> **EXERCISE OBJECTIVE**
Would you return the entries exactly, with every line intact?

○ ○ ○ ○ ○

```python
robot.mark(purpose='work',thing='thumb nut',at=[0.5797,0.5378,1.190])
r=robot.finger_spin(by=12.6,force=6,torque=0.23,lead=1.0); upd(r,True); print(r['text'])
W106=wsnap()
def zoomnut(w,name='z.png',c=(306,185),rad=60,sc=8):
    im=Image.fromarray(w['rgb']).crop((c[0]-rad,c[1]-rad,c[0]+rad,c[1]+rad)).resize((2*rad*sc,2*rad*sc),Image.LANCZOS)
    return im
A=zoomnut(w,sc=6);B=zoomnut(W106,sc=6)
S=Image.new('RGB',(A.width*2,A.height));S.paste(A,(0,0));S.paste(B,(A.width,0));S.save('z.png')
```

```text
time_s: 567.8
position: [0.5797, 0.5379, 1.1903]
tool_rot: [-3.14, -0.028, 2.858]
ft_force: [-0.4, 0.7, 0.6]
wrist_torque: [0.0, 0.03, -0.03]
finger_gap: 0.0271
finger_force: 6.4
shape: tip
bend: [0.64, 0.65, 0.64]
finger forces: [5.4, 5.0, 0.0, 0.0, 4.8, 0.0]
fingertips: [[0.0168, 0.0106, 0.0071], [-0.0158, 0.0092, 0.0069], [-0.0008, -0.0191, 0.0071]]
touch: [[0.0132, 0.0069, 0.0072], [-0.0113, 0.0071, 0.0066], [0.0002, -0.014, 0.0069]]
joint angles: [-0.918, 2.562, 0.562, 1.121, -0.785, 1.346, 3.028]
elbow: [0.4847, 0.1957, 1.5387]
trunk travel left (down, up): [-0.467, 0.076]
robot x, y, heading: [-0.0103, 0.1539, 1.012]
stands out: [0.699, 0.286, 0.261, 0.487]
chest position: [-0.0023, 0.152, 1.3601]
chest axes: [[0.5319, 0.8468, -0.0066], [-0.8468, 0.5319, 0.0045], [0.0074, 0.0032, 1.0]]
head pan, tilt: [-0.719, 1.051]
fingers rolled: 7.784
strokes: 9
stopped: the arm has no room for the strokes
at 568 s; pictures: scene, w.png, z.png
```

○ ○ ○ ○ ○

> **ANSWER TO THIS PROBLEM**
```python
robot.mark(purpose='work',thing='thumb nut',at=[0.5797,0.5378,1.190])
r=robot.finger_spin(by=12.6,force=6,torque=0.23,lead=1.0); upd(r,True); print(r['text'])
W106=wsnap()
def zoomnut(w,name='z.png',c=(306,185),rad=60,sc=8):
    im=Image.fromarray(w['rgb']).crop((c[0]-rad,c[1]-rad,c[0]+rad,c[1]+rad)).resize((2*rad*sc,2*rad*sc),Image.LANCZOS)
    return im
A=zoomnut(w,sc=6);B=zoomnut(W106,sc=6)
S=Image.new('RGB',(A.width*2,A.height));S.paste(A,(0,0));S.paste(B,(A.width,0));S.save('z.png')
```

```text
time_s: 567.8
position: [0.5797, 0.5379, 1.1903]
tool_rot: [-3.14, -0.028, 2.858]
ft_force: [-0.4, 0.7, 0.6]
wrist_torque: [0.0, 0.03, -0.03]
finger_gap: 0.0271
finger_force: 6.4
shape: tip
bend: [0.64, 0.65, 0.64]
finger forces: [5.4, 5.0, 0.0, 0.0, 4.8, 0.0]
fingertips: [[0.0168, 0.0106, 0.0071], [-0.0158, 0.0092, 0.0069], [-0.0008, -0.0191, 0.0071]]
touch: [[0.0132, 0.0069, 0.0072], [-0.0113, 0.0071, 0.0066], [0.0002, -0.014, 0.0069]]
joint angles: [-0.918, 2.562, 0.562, 1.121, -0.785, 1.346, 3.028]
elbow: [0.4847, 0.1957, 1.5387]
trunk travel left (down, up): [-0.467, 0.076]
robot x, y, heading: [-0.0103, 0.1539, 1.012]
stands out: [0.699, 0.286, 0.261, 0.487]
chest position: [-0.0023, 0.152, 1.3601]
chest axes: [[0.5319, 0.8468, -0.0066], [-0.8468, 0.5319, 0.0045], [0.0074, 0.0032, 1.0]]
head pan, tilt: [-0.719, 1.051]
fingers rolled: 7.784
strokes: 9
stopped: the arm has no room for the strokes
at 568 s; pictures: scene, w.png, z.png
```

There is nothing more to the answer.